Es ist sehr wichtig, dass die Männer sich der möglichen Schäden bewusst sind, die PSA-Tests führen können, sowie den möglichen Nutzen davon, dass sie Krebs erkennen können.

Deshalb ist es unerlässlich, dass die Patienten mit ihrem Arzt die beste Vorgehensweise besprechen.

Viele Experten stimmen mit den neuen Richtlinien überein, aber äußern sich besorgt über die Auswirkungen, die sie auf Ärzte und ihre Patienten haben werden.

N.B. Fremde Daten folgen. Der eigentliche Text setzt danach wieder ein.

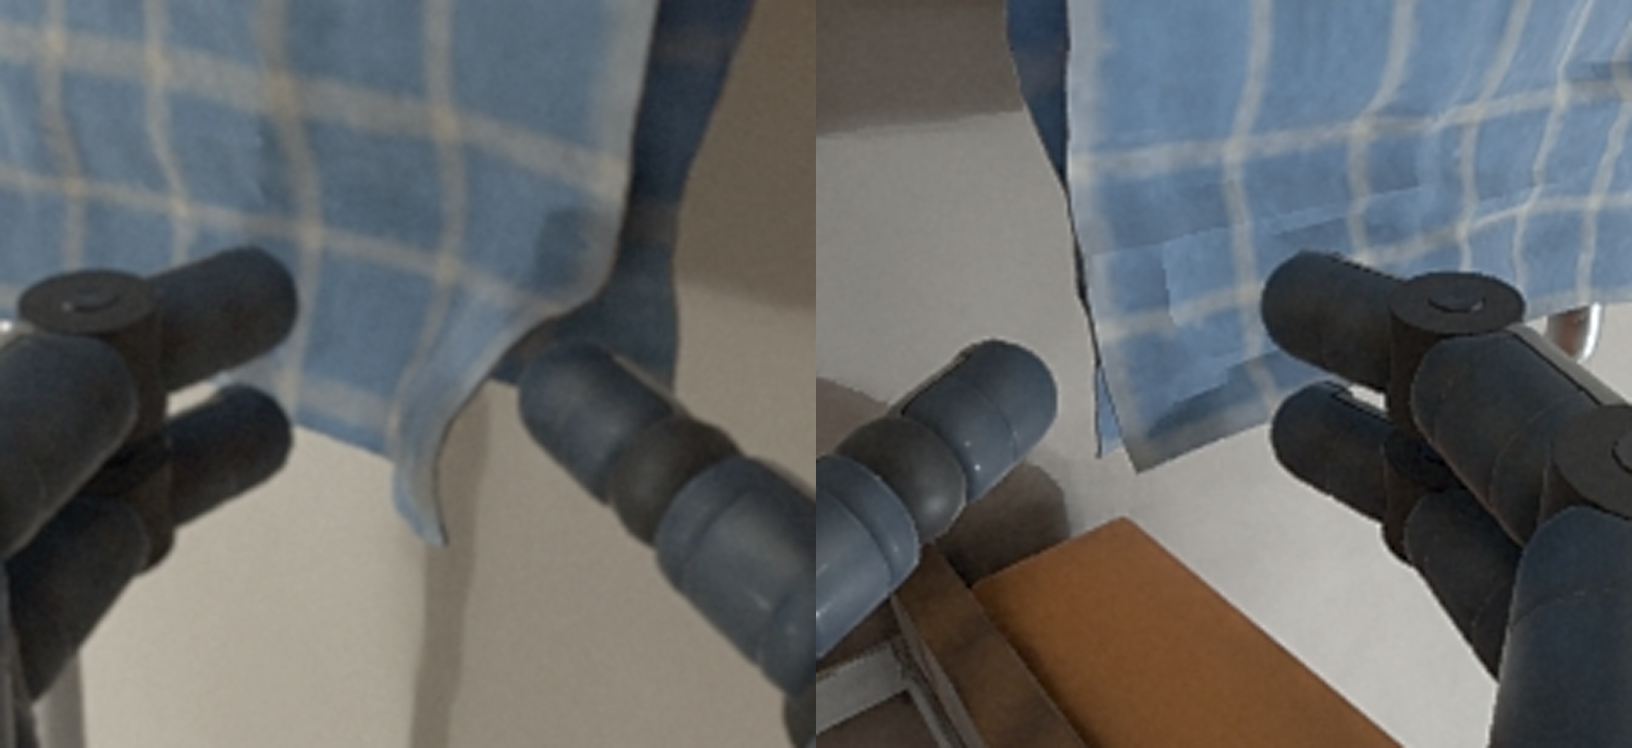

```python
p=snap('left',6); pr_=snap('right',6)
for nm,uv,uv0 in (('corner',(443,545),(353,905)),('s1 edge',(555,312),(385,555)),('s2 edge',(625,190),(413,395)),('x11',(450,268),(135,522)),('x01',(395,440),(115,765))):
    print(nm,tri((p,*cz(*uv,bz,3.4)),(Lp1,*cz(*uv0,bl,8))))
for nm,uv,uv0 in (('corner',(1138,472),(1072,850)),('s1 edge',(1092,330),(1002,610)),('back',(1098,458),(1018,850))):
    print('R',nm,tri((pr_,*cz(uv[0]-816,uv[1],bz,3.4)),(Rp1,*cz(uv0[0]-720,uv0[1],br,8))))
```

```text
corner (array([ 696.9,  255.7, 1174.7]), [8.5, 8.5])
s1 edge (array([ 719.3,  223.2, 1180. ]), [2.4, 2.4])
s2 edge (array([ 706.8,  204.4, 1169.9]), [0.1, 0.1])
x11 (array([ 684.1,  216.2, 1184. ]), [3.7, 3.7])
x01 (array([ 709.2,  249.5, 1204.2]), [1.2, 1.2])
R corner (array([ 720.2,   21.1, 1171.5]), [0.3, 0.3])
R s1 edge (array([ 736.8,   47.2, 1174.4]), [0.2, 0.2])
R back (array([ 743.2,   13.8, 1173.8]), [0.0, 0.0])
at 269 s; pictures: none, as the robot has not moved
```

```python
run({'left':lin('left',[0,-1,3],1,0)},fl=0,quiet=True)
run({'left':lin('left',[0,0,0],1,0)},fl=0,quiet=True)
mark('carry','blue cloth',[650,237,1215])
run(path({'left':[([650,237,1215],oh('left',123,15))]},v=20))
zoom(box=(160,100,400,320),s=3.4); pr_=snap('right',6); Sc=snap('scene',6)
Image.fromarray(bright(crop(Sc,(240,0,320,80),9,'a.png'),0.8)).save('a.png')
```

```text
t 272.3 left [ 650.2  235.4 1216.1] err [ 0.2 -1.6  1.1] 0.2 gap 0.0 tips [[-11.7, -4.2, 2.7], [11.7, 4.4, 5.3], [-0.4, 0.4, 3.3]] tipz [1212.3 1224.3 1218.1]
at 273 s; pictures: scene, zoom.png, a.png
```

Laut einer Studie von Forschern an der UCLA Jonsson Comprehensive Cancer Center, ein Test für Prostatakrebs namens A + PSA-Assay, dass Ebenen von PSA und sechs spezifische Antikörper im Blut von Männern mit der Krankheit gefunden wurde empfindlicher und spezifischer als die herkömmlichen PSA-Test verwendet.

Forscher berichteten in NEJM (New England Journal of Medicine (März 2012 Ausgabe), dass während PSA-Tests reduziert Prostatakrebs Sterblichkeit, scheint es nicht, all-Ursache-Mortalität zu reduzieren.

Im Oktober 2011 empfahl die USPSTF (US Preventive Services Task Force) gegen PSA-basierte Screening für Prostatakrebs. Sie betonten, dass ihre Empfehlung auf Männer ohne Symptome angewendet wurde, die auf das Vorhandensein von Prostatakrebs hindeuten könnten.

Die USPSTF schrieb: "Der Beweis ist überzeugend, dass PSA-basierte Screening-Programme zur Erkennung von vielen Fällen von asymptomatischen Prostatakrebs führen. Der Beweis ist auch überzeugend, dass die Mehrheit der Männer, die asymptomatische Krebs erkannt haben, die durch PSA-Screening erkannt werden, einen Tumor, der histologisch trifft Kriterien für Prostatakrebs, aber der Tumor wird entweder nicht fortschreiten oder ist so indolent und langsam wachsend, dass es die Lebensdauer des Mannes nicht beeinträchtigen oder nachteilige gesundheitliche Auswirkungen verursachen wird, da er zuerst an einer anderen Ursache sterben wird."